Here, the Commissioner asks to go beyond those areas and elicit a psychologist’s opinion as to whether the psychologist believed the child’s account of certain events. No additional attempt was made to qualify Dr. Kurfirst as an expert in credibility beyond his qualification as an expert psychologist and an expert in treating mentally ill adolescents.

EXPERT TESTIMONY — CREDIBILITY

In New York State the general rule is that all questions of credibility are left to the finder of the facts. (People v Ciaccio, 47 NY2d 431; People v Williams, 6 NY2d 18.) The question presented here is whether a psychologist, trained in the art/ science of human behavior, may vouch for credibility of another witness.

The United States Court of Appeals for the Ninth Circuit was faced with the same problem in United States v Barnard (490 F2d 907) and it answered the question (at 912-913) as follows: "It is now suggested that psychiatrists and psychologists have more of this expertise than either judges or juries, and that their opinions can be of value to both judges and juries in determining the veracity of witnesses. Perhaps. The effect of receiving such testimony, however, may be two-fold: *1071first, it may cause juries to surrender their own common sense in weighing testimony; second, it may produce a trial within a trial on what is a collateral but still an important matter. For these reasons we, like other courts that have considered the matter, are unwilling to say that when such testimony is offered, the judge must admit it.”

A psychologist may, however, give testimony about a party’s ability to recall, report or tell the truth, short of an opinion on whether or not she or he believes the witness. (People v Reid, 123 Misc 2d 1084.) Generally, an expert could testify, as was received here, that the person was not psychotic at a time a particular statement was made and therefore had the ability to differentiate between reality and fantasy. It would appear that an expert might also testify as to whether a child of a particular age had the ability to perceive, remember and report at a particular developmental stage or whether a person of a significantly low I.Q. has the ability to understand the question. (See, People v Fisher, 73 AD2d 886, affd 53 NY2d 907; People v Parks, 41 NY2d 36; People v Reid, supra.)

There is no basis, at this time, to conclude that a psychologist is significantly more able to determine whether one is telling the truth than a layperson. Consequently, where, as here, the witness in question testified to the court, the determination of her credibility should properly be left with the court as finder of the fact.

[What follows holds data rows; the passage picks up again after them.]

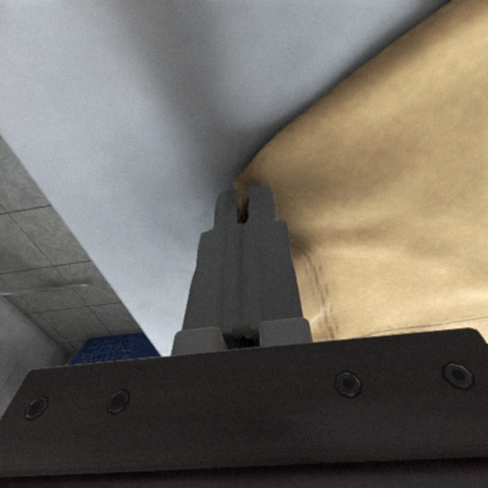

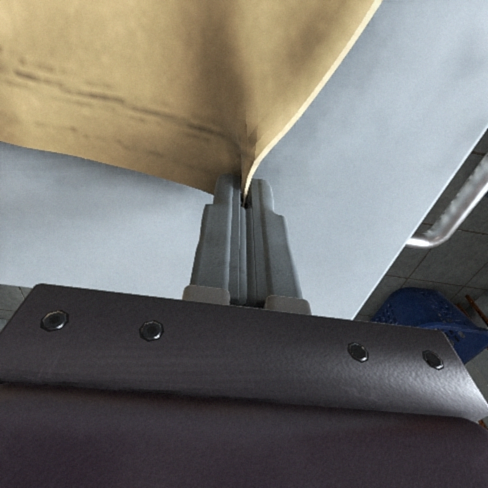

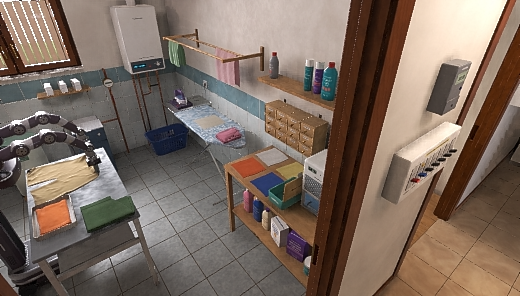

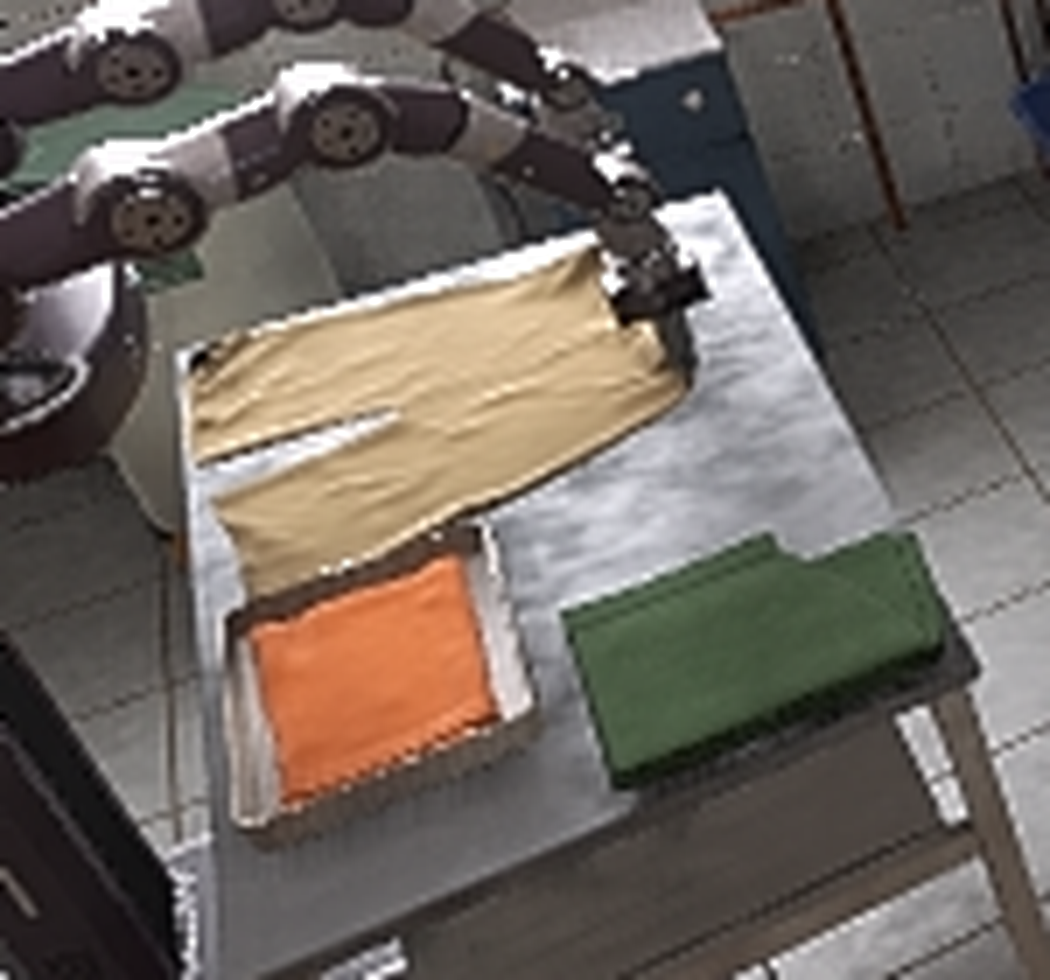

Assuming the child had not testified, and that possibility existed in this case at the time the question was asked of Dr. Kurfirst, my holding would be the same. The ultimate issue of credibility remains for the finder of the facts. However, the person recounting the child’s testimony, be it an expert or lay witness, may testify as to the child’s affect and behavior while telling the story. That person, under appropriate circumstances, could testify, for example, whether the child was fidgeting or still, whether the child spoke in a monotone or with emotion, whether the child had a twitch or blush or generally whether the child acted differently from the way the child normally acts. The ultimate burden, however, would still remain with the finder of the fact to assess credibility.

Courts in other jurisdictions have held similarly that opinions as to the credibility of witnesses are not admissible. (United States v Azure, 801 F2d 336 [8th Cir 1986]; State v Brotherton, 384 NW2d 375 [Iowa 1986]; State v Myers, 382 NW2d 91 [Iowa 1986]; State v Buell, 22 Ohio St 3d 124, 489 *1072NE2d 795 [1986]; State v Brodniak, 221 Mont 212, 718 P2d 322 [1986]; United States v Barnard, supra.)

DECISION

Accordingly, the objection is sustained and the witness may not answer as to whether or not he believes the child was telling the truth.